Under Construction: Inside the New Edible Academy at the New York Botanical Garden
By Liam La Guerre October 18, 2017 12:00 pm
reprintsThe Ruth Rea Howell Family Garden at the New York Botanical Garden in the Bronx has provided New Yorkers a place to learn about plant-based nutrition for three decades—but the outdoor green space was only open half the year.
However, thanks to a $28 million expansion its programming will be around all year, and incorporated into the new Edible Academy—a three-ace property with a classroom building, a 350-seat terraced lawn amphitheater, a greenhouse, a new equipment shed and multiple gardens.
The new site (double what it was) will allow for twice the number of visitors per year to 100,000. (Some programs will be run by celebrity chef Mario Batali, an honorary chairman of the Edible Academy.)

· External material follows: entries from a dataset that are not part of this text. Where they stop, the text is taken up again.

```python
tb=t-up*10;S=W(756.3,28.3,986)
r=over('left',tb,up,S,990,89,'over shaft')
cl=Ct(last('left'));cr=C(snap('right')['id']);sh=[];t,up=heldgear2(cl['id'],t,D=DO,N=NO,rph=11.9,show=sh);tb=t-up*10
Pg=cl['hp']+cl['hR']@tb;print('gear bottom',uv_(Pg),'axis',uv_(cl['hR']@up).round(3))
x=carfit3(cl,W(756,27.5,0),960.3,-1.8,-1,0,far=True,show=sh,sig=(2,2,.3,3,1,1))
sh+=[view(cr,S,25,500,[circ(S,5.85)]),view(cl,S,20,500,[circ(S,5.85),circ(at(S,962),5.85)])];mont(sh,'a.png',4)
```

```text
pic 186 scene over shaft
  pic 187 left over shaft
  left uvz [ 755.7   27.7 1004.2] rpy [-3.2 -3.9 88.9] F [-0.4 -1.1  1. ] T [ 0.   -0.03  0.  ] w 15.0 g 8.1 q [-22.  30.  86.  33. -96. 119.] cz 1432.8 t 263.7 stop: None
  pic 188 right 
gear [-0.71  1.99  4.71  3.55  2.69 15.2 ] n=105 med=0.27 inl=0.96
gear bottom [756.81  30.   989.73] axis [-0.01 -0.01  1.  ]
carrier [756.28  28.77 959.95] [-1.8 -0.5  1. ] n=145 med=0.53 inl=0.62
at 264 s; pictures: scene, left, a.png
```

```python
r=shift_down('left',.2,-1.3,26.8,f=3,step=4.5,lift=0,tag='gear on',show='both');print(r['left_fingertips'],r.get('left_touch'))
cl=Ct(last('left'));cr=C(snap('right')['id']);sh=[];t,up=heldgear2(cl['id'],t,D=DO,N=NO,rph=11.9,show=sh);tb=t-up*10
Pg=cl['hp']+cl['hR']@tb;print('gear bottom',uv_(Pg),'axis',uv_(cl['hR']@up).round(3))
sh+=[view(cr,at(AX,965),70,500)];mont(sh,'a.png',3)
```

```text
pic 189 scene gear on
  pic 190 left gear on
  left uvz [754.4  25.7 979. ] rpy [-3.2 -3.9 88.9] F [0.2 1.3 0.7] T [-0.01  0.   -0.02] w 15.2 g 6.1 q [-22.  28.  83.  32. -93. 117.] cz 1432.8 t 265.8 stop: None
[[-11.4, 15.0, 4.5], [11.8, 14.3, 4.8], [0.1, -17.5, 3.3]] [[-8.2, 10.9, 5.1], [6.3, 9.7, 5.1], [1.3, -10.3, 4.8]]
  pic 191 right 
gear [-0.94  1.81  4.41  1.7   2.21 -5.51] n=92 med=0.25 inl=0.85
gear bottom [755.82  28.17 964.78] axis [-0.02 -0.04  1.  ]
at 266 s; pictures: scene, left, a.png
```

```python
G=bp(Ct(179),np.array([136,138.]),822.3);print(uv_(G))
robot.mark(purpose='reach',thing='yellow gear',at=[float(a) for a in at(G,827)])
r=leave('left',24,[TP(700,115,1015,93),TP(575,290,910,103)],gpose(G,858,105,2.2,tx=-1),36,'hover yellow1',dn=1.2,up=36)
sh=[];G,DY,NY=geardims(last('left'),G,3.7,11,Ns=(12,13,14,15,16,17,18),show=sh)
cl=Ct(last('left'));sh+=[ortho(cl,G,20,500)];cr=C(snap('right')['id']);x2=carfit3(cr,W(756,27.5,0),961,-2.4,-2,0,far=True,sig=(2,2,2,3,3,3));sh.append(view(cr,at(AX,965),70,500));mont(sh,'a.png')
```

The project broke ground last year on Oct. 27 in the 126-year-old New York Botanical Garden, which is located in the city-owned Bronx Park, and a grand opening ceremony is expected on June 14, 2018.
As one might expect, Edible Academy will be built with sustainable and eco-friendly features. The Cooper Robertson-designed project is being constructed to Leadership in Energy and Environmental Design (LEED) Gold specifications.
There will be a leaching galley, which traps wastewater and sends it into the ground so it doesn’t overburden the sewer system. And EW Howell Construction Group workers have drilled eight holes for geothermal wells, which can collect heat and cool energy from 465 feet under the surface, and bring it back up to heat or cool the 3,500-square-foot Edible Academy classroom building. Also, there will be a solar panel pavilion.
In addition, workers have installed a stormwater detention system, which collects rainwater to help prevent flooding.
“We are next to the Bronx River so we have to control the runoff,” Robert Zirkel, a vice president at EW Howell’s arts and culture division, told Commercial Observer. “This stormwater system slows the water volume into the Bronx River. It could stop potential flooding.”
Edible Academy’s main building will be built using Douglas Fir wood for posts, beams and walls, and it will have a green roof. That building is under construction now.
The greenhouse, which has already been erected, is an aluminum-framed glass building. Contractors are currently putting in the electrical systems, lighting, and heating, ventilation and air conditioning.
Getting in and out of the construction site is a challenge for EW Howell, as trucks have to be cleaned and vacated before the New York Botanical Garden opens to the public at 10 a.m.—and it is not in a convenient spot.
“It’s located on the far side of the garden away from all of the entrances,” Zirkel said. “And trucks can’t bring any mud into the roadways, so we have a stone tracking pad and washing stations.”